Last night, just as I was drifting off to sleep, I suddenly thought of men's ties. What are ties for? Most articles of clothing were, I suppose, invented for a reason. We all know, for instance, the point of the original fig-leaves. The leap from fig-leaves to suits--or even, I daresay, jeans and a t-shirt--is really not unforeseeable, inasmuch as they all clearly fulfill the same practical purpose. But why ties? What does a tie
do, in fact?
I lay there last night pondering ties, and coming up blank. Suspenders, as we are aware, were invented to prevent the embarrassing event of one's pants falling down. Socks prove to be tactful intermediaries between skin and shoe-leather. I imagine underclothes were created for the same purpose, as well as providing needed warmth once we migrated away from the pleasant climate of the Fertile Crescent. Enter coats, hats and gloves. But a tie cannot conceivably protect the wearer from the intemperate elements of wind and weather.

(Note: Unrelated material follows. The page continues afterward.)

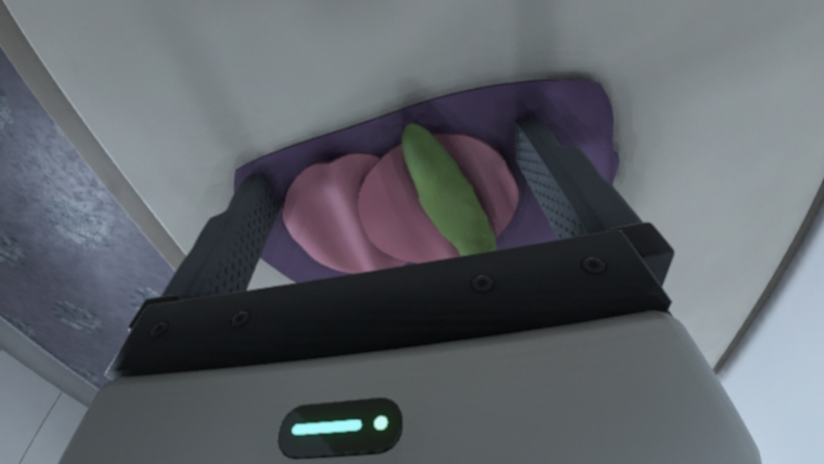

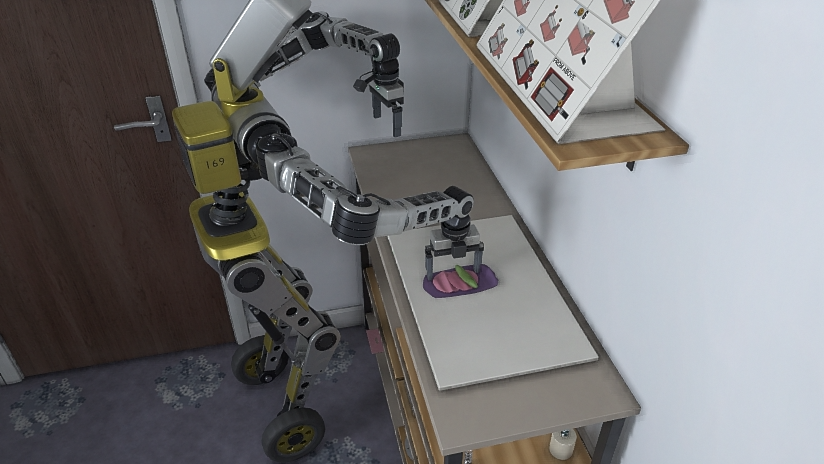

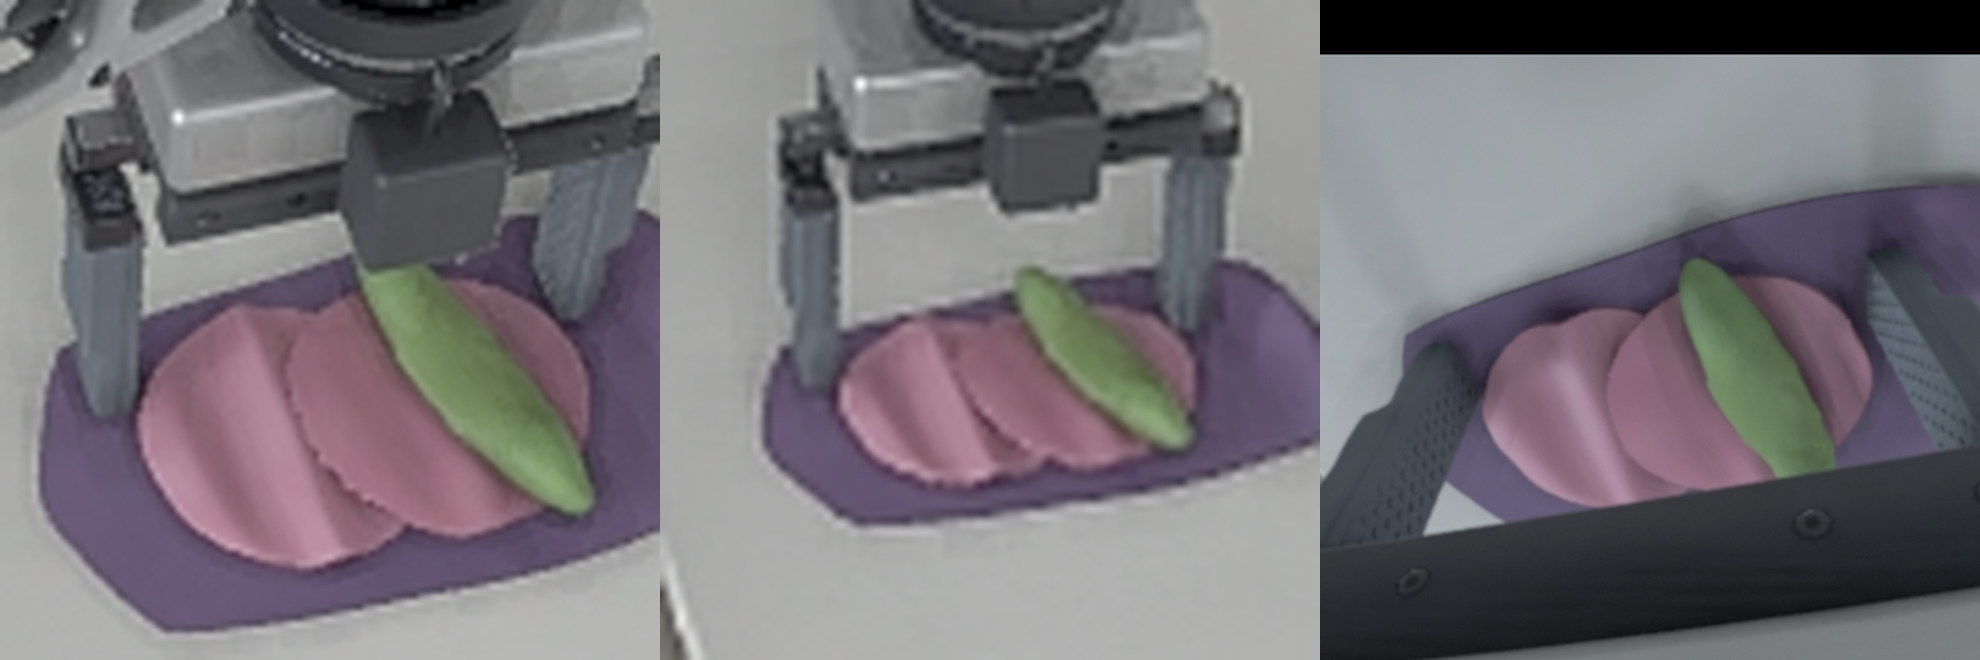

Corsets were necessary to Elizabethan fashions, which demanded that there be wasp-waisted persons to fit into those wasp-waisted clothes. I have it on good authority that even men wore girdles for this purpose. We may disagree on the medical advisability of forcing ones' vitals out of their proper place in order to accomodate current fashions, but at least we can agree that there
was a purpose, however laughable, in the invention of the corset, which has since evolved and adapted itself to more modern uses. I doubt we shall ever agree that a tie was invented to make Man's neck thinner.
Not that I shall be inconsolable if I never find out the purpose of the First Tie, since I have already passed cognitively from my original question to that of how one ties the darn things. I have a rather vague picture in my mind of tying a sort of overhand knot around the thinner end, and tightening it effortlessly with faultless execution into those things that men wear every day that they go into the office. It's a good thing I'm not a man, though, because whenever I've tried it in reality, it flops, and I'm afraid that means that ties will always remain a mystery to me. Which is all right, because I know that men will never be able to handle high-heels.